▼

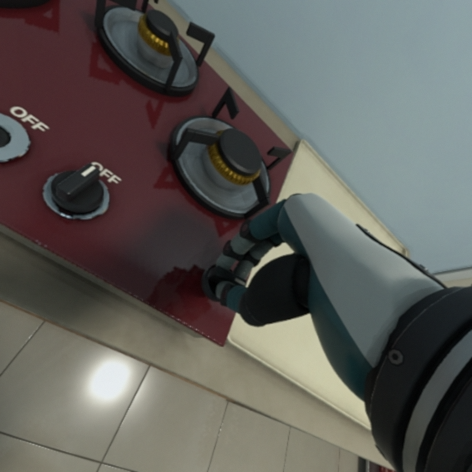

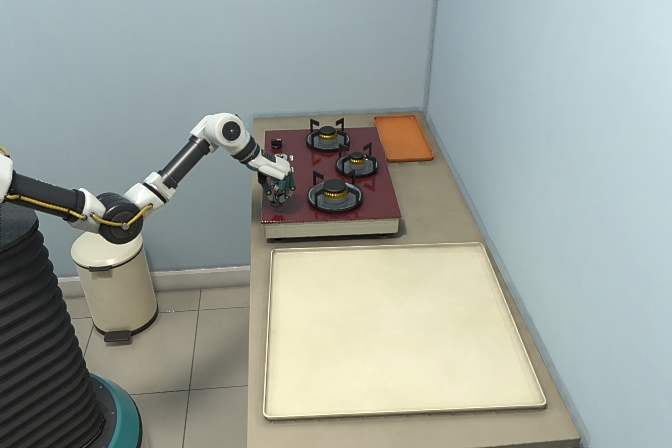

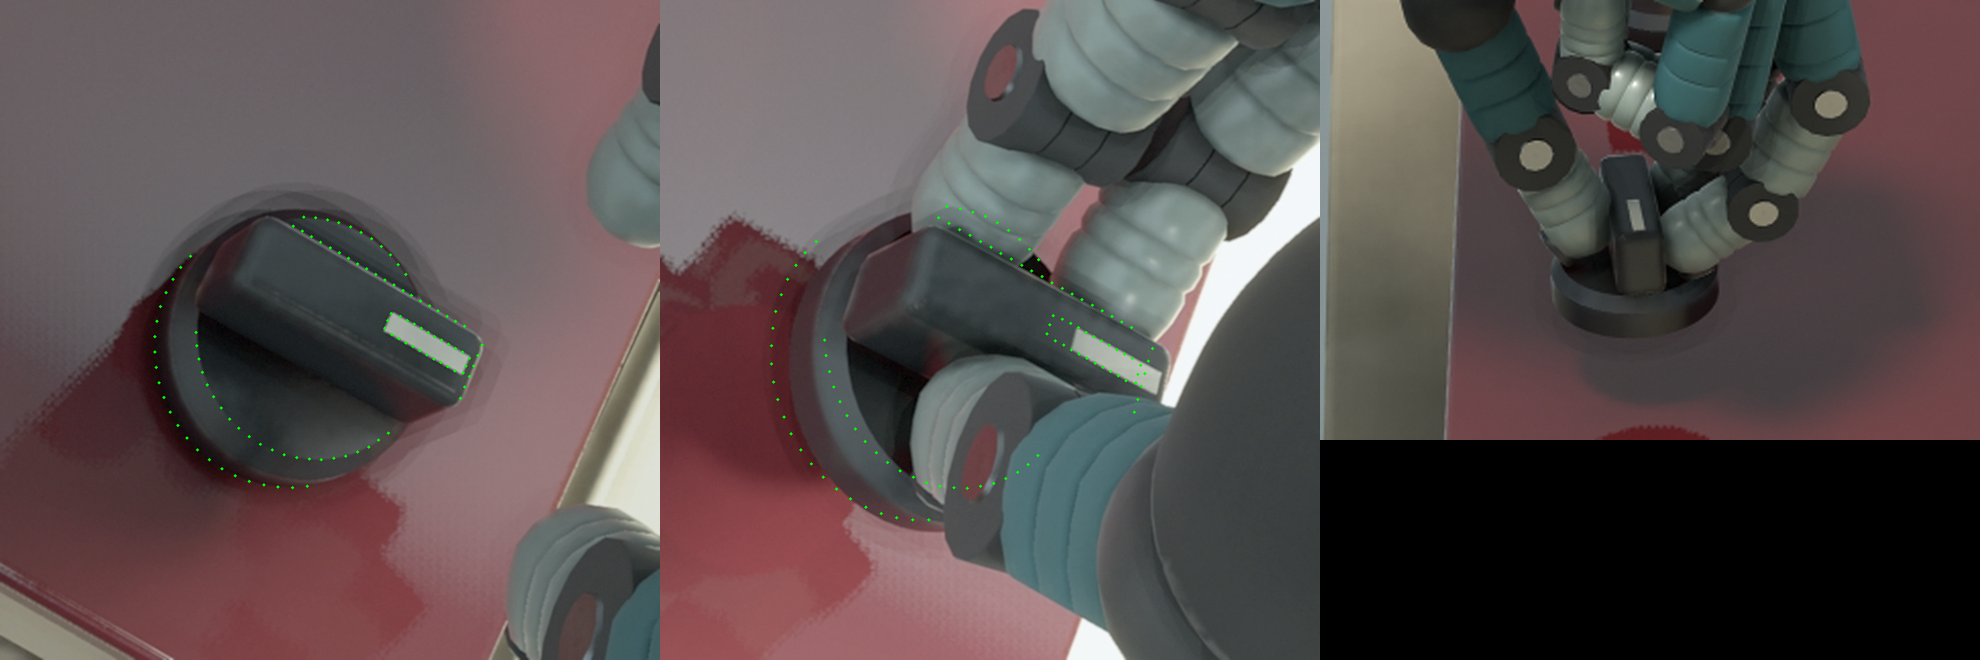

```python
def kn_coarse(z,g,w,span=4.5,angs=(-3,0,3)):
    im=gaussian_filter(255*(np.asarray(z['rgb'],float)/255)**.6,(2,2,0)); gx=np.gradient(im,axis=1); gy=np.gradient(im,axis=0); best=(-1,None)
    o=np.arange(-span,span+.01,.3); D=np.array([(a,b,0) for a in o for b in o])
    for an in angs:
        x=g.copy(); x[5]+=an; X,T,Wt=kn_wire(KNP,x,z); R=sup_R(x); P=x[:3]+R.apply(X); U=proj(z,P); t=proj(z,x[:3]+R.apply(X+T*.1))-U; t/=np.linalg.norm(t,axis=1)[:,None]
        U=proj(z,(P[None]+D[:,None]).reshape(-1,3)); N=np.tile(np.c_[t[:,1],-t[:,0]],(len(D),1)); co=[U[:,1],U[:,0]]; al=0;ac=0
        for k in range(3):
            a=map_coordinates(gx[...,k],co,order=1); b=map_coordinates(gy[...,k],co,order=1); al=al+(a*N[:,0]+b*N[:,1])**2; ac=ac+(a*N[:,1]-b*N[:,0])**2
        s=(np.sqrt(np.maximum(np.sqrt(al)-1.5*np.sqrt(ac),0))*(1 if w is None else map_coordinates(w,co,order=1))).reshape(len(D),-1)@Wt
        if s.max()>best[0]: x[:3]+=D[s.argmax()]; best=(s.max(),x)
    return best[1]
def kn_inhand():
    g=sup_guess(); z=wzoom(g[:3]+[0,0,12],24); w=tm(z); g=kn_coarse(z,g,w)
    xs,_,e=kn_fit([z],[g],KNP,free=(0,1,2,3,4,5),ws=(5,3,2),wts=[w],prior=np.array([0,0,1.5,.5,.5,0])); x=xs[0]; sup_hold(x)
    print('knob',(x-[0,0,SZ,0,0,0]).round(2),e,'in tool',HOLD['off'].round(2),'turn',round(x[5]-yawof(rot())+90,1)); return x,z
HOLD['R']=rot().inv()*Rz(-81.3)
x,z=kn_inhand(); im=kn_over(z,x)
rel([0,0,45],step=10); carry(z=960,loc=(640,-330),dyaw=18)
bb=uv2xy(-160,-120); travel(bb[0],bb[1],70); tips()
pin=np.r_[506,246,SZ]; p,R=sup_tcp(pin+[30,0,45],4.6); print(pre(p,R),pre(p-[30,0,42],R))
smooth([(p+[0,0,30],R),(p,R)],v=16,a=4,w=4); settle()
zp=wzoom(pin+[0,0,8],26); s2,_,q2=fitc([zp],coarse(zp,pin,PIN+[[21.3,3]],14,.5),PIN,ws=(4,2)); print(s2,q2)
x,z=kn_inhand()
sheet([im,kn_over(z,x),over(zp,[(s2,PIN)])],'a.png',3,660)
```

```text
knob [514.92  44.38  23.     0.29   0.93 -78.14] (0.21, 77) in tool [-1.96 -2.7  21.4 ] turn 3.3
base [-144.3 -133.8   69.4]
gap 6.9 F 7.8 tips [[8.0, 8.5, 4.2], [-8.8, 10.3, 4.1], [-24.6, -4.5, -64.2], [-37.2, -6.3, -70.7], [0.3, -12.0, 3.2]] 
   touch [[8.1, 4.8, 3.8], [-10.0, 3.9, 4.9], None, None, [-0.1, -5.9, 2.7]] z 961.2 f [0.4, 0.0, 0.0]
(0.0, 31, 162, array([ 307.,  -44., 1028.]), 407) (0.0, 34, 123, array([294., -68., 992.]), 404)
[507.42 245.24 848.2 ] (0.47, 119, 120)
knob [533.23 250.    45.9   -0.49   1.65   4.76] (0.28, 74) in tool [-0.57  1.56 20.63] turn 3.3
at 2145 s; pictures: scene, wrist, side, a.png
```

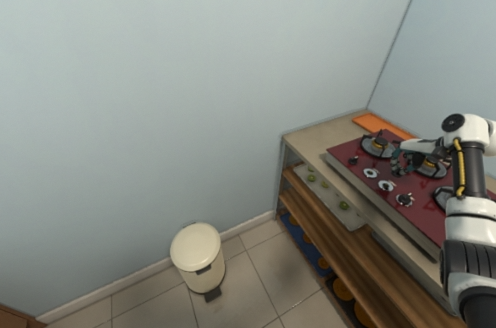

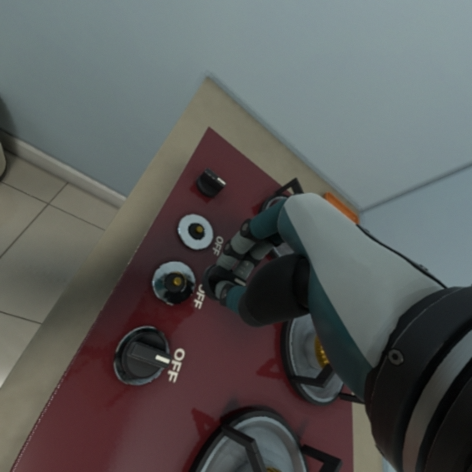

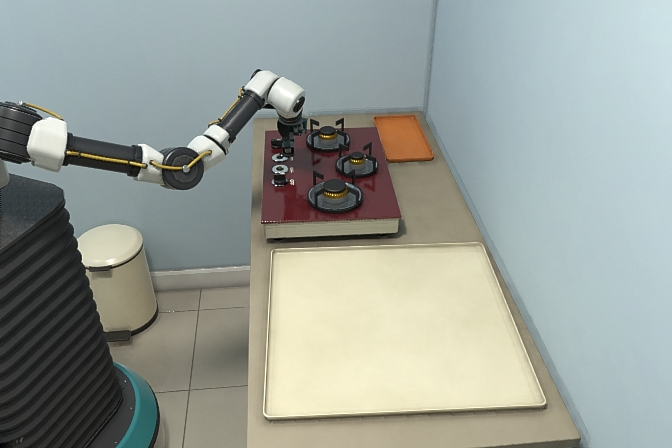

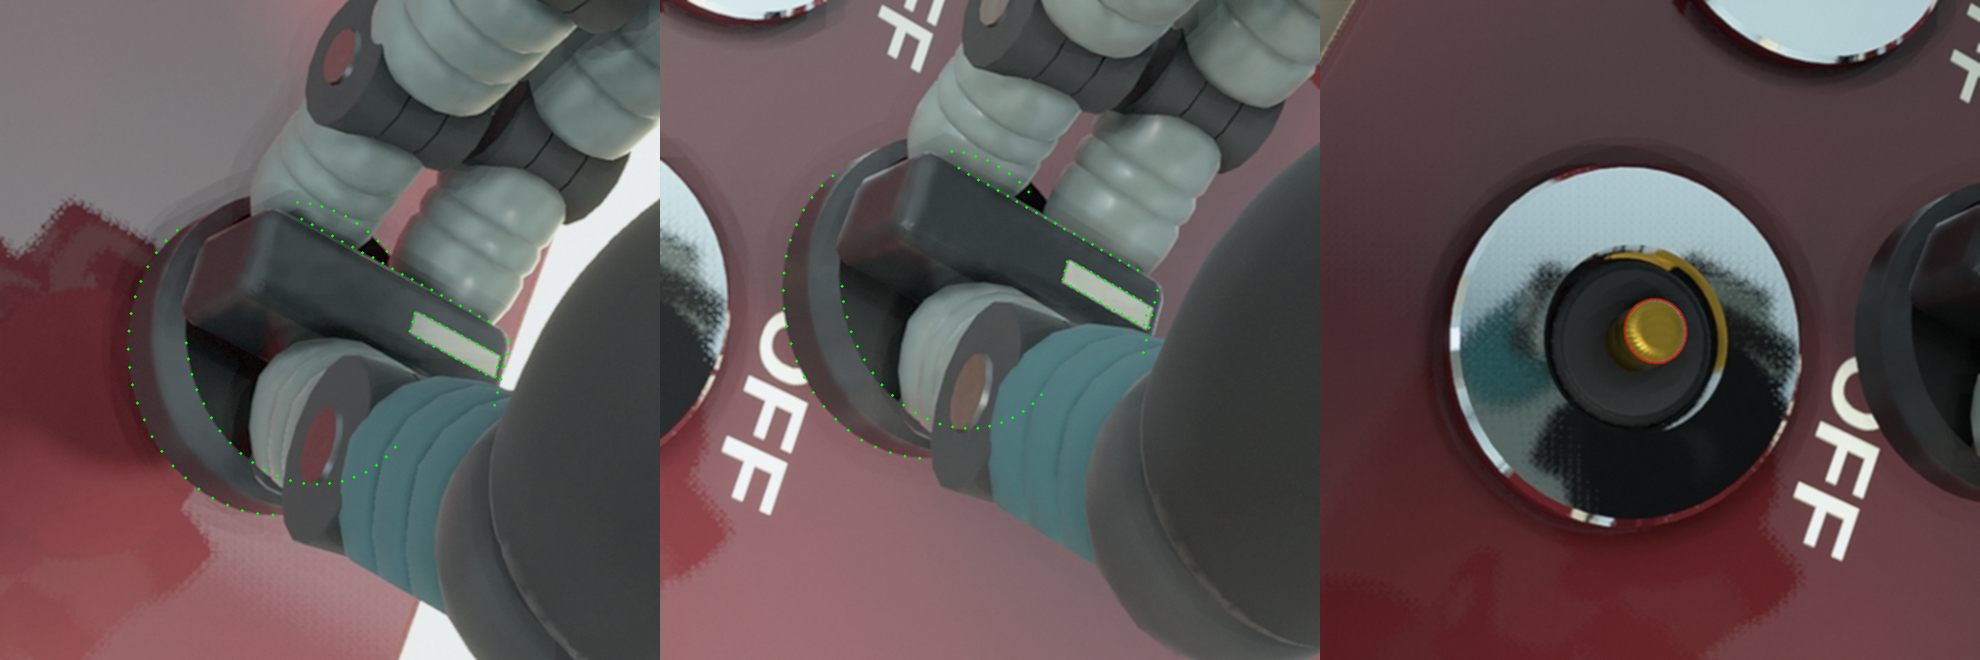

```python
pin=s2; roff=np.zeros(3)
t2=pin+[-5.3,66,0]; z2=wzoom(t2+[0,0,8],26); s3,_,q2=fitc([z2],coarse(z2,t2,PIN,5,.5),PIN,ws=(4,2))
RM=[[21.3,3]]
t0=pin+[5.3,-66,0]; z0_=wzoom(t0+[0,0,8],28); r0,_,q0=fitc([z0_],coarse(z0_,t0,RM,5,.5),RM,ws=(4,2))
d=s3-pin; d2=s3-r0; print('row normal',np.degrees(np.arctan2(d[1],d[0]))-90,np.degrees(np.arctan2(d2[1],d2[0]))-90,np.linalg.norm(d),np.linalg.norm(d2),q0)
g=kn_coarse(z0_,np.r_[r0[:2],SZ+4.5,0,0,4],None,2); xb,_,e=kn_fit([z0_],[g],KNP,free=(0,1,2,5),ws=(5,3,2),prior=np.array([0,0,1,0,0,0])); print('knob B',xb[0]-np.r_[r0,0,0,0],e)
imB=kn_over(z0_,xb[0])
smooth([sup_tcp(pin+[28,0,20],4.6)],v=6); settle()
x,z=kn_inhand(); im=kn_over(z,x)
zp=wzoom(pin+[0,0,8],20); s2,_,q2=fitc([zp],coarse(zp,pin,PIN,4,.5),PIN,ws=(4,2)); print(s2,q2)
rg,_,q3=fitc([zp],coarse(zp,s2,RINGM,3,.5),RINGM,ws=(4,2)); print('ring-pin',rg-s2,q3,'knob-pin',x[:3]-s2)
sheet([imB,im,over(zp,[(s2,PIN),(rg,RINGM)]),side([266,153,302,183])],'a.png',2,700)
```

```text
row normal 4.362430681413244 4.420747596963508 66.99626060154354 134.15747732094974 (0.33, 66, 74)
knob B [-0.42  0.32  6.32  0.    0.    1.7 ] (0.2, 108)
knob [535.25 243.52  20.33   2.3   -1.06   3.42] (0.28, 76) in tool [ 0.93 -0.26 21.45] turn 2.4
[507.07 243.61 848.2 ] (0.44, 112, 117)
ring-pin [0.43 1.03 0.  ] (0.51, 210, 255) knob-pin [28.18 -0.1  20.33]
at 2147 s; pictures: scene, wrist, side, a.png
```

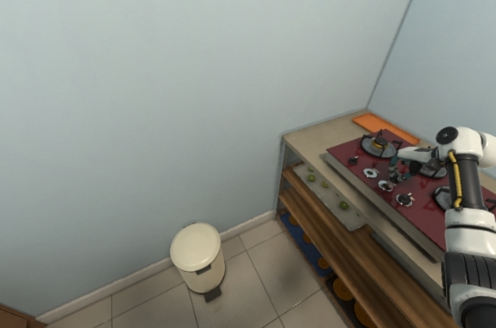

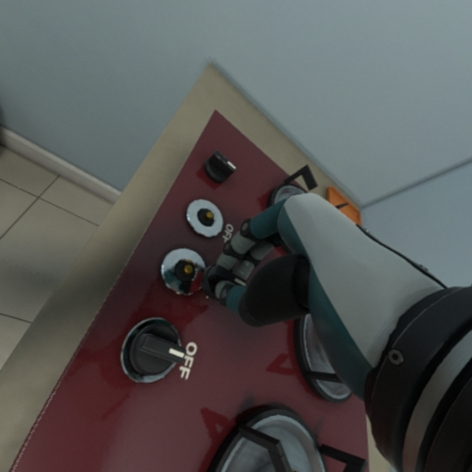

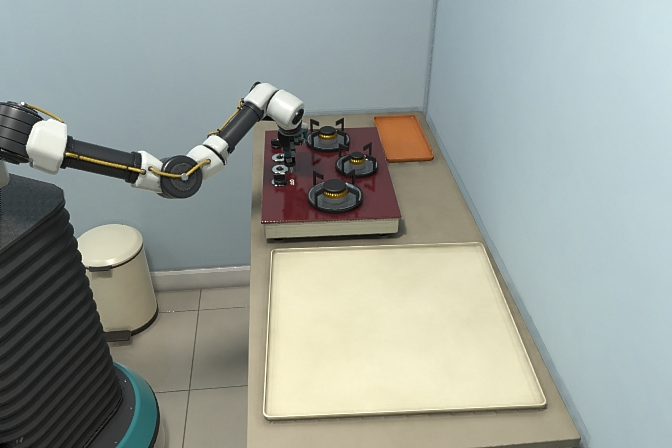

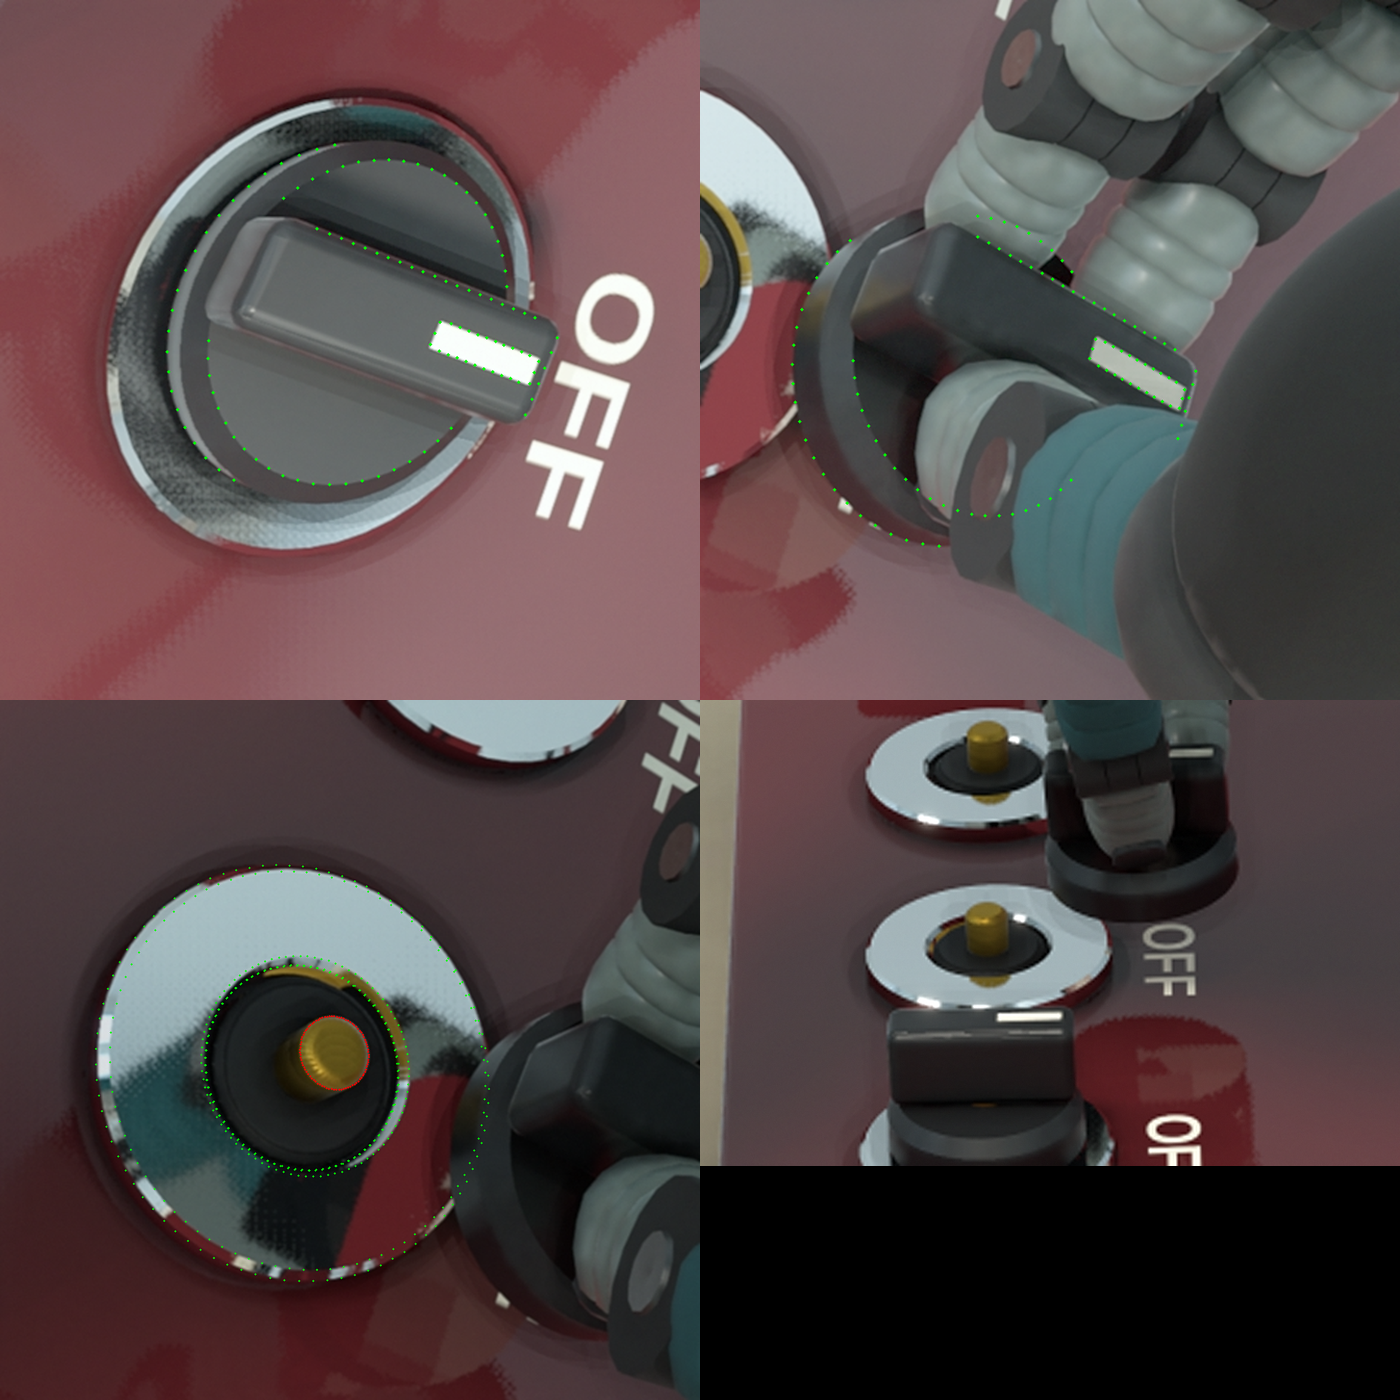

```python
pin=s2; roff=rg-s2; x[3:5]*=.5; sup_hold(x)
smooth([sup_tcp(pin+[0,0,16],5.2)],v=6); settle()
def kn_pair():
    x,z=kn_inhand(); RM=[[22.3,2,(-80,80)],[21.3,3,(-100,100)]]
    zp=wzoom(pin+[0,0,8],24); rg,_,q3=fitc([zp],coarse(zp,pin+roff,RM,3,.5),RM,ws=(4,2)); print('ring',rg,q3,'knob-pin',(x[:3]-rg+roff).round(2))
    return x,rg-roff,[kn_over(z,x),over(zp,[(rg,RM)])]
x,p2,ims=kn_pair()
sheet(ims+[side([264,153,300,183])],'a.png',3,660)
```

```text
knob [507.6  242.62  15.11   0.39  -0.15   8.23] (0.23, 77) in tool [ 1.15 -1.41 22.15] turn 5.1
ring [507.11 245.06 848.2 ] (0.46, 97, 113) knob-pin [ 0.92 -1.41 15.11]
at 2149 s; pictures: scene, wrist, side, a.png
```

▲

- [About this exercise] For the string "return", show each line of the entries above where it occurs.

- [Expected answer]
    return best[1]
    print('knob',(x-[0,0,SZ,0,0,0]).round(2),e,'in tool',HOLD['off'].round(2),'turn',round(x[5]-yawof(rot())+90,1)); return x,z
    return x,rg-roff,[kn_over(z,x),over(zp,[(rg,RM)])]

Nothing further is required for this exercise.